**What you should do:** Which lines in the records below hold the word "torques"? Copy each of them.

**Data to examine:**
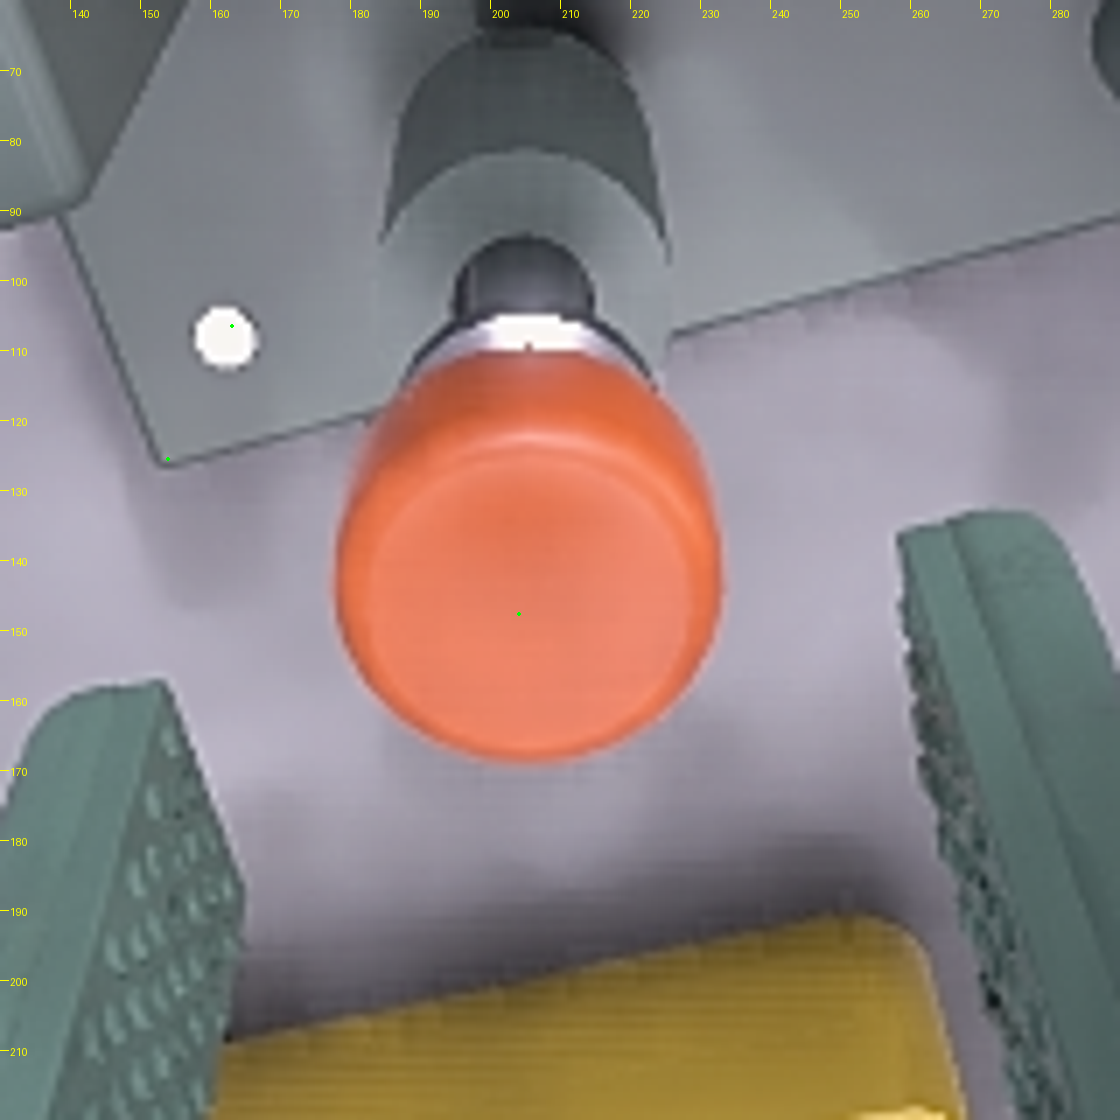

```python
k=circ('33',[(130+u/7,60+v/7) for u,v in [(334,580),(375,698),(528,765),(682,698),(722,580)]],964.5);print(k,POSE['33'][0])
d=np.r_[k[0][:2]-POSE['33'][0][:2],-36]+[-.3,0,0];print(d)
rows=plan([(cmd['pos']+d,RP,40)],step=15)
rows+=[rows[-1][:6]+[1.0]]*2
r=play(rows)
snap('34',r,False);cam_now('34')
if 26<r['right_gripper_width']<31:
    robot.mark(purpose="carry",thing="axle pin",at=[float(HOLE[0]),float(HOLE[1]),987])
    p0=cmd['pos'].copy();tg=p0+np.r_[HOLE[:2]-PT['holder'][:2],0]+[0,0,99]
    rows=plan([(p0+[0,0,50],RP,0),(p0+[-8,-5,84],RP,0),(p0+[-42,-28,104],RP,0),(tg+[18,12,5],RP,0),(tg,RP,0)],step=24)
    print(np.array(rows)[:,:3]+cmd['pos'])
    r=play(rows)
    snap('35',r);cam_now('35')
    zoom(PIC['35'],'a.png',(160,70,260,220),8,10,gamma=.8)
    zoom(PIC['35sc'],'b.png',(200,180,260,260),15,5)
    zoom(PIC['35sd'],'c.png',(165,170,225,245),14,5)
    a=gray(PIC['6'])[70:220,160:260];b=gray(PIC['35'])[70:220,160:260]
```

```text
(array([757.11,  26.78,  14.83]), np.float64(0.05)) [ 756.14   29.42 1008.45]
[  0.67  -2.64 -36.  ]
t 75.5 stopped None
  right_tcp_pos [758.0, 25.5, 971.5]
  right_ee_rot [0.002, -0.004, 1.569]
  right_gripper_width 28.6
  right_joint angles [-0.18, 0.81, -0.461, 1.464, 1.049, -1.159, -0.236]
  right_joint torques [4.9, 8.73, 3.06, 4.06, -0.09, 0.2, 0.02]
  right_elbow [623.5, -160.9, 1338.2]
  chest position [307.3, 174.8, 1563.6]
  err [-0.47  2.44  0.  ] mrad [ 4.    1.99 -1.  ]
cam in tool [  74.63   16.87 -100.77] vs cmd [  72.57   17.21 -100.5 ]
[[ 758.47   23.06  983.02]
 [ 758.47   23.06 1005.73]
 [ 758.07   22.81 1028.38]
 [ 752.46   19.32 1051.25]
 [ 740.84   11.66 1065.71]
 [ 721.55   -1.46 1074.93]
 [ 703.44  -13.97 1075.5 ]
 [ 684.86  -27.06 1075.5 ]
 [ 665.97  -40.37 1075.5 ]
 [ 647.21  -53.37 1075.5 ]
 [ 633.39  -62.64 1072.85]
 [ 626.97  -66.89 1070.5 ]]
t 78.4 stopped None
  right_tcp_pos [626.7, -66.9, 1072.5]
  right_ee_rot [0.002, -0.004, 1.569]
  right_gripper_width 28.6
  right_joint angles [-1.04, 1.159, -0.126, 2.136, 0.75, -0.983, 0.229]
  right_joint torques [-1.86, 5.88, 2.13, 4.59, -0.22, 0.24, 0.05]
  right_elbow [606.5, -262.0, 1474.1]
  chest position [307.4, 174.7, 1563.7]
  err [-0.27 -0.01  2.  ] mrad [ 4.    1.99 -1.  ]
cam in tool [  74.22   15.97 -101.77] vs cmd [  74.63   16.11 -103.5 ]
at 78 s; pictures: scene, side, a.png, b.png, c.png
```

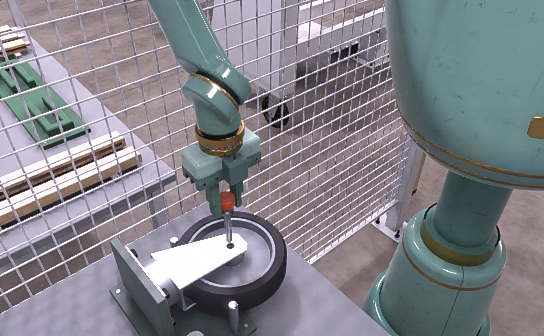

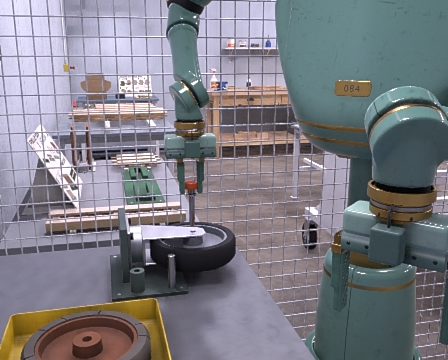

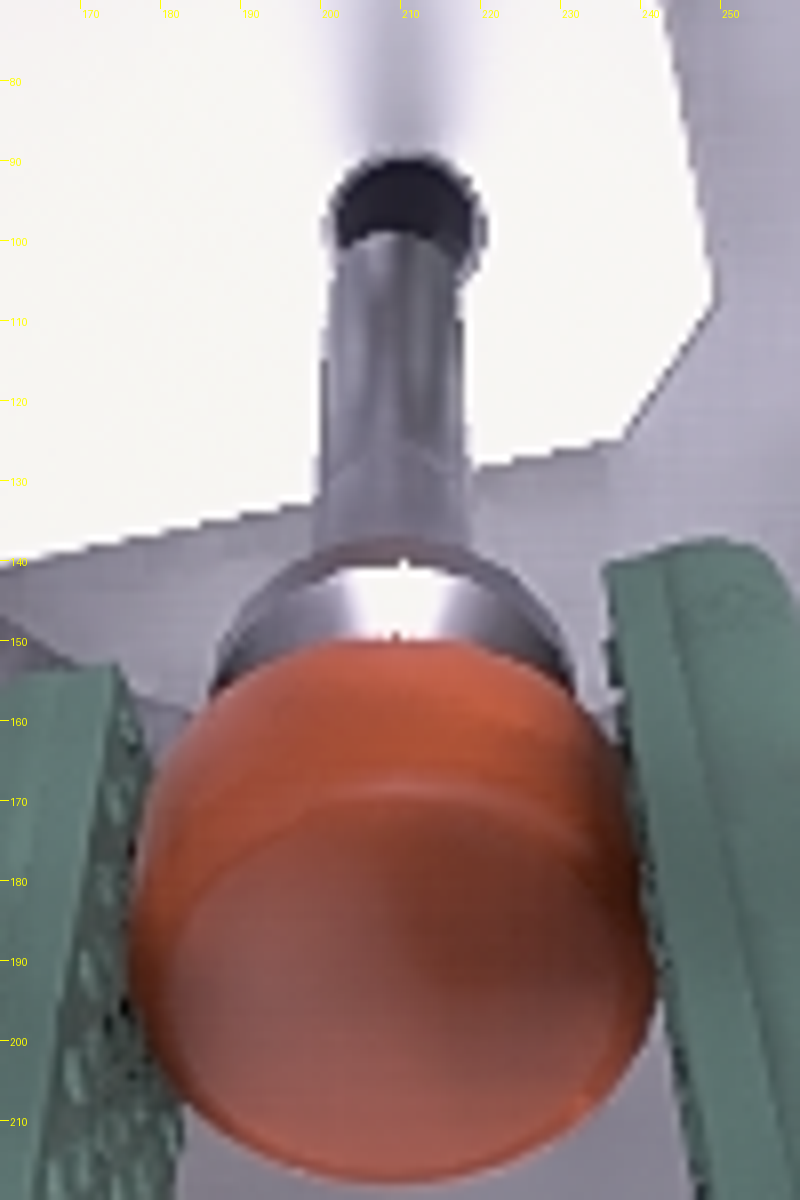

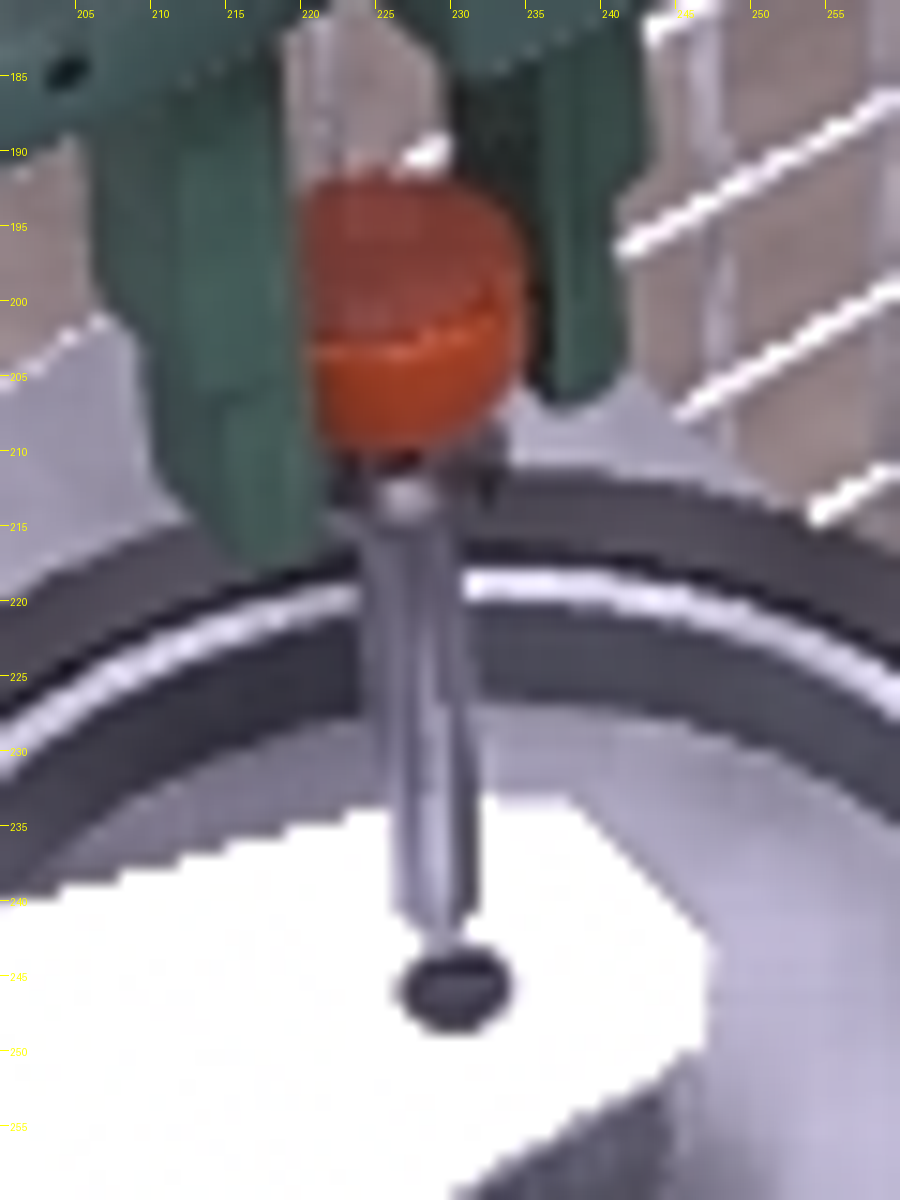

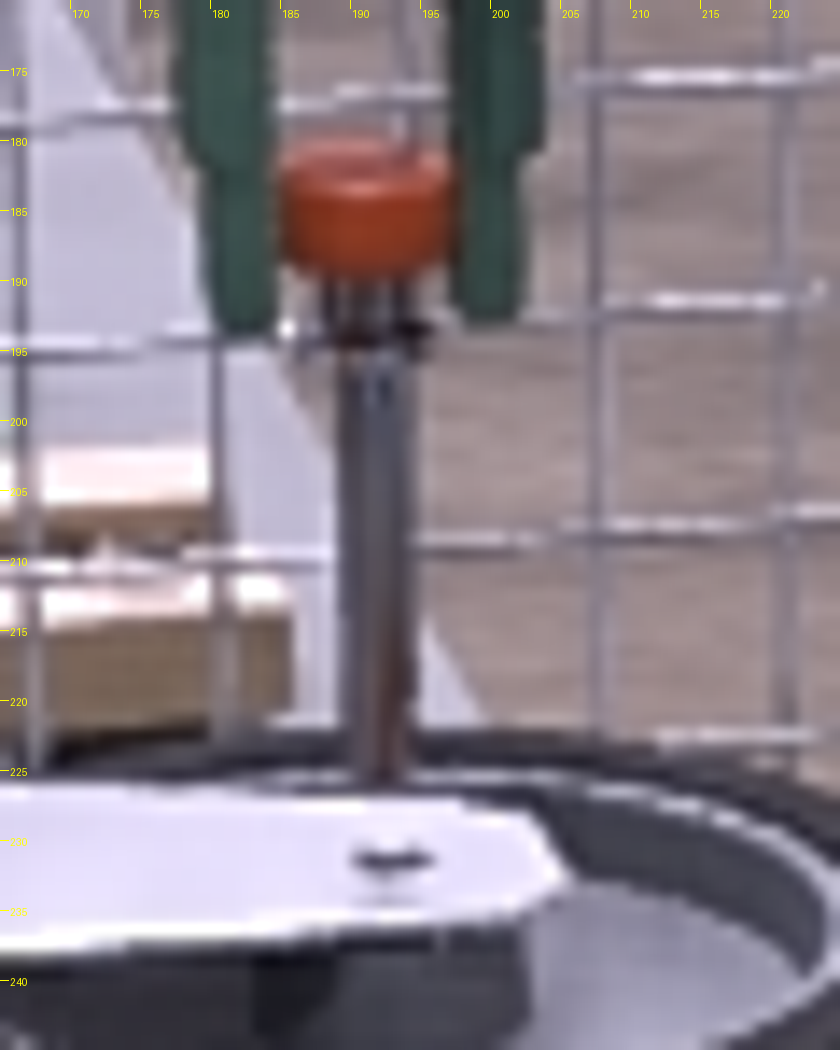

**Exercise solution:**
  right_joint torques [4.9, 8.73, 3.06, 4.06, -0.09, 0.2, 0.02]
  right_joint torques [-1.86, 5.88, 2.13, 4.59, -0.22, 0.24, 0.05]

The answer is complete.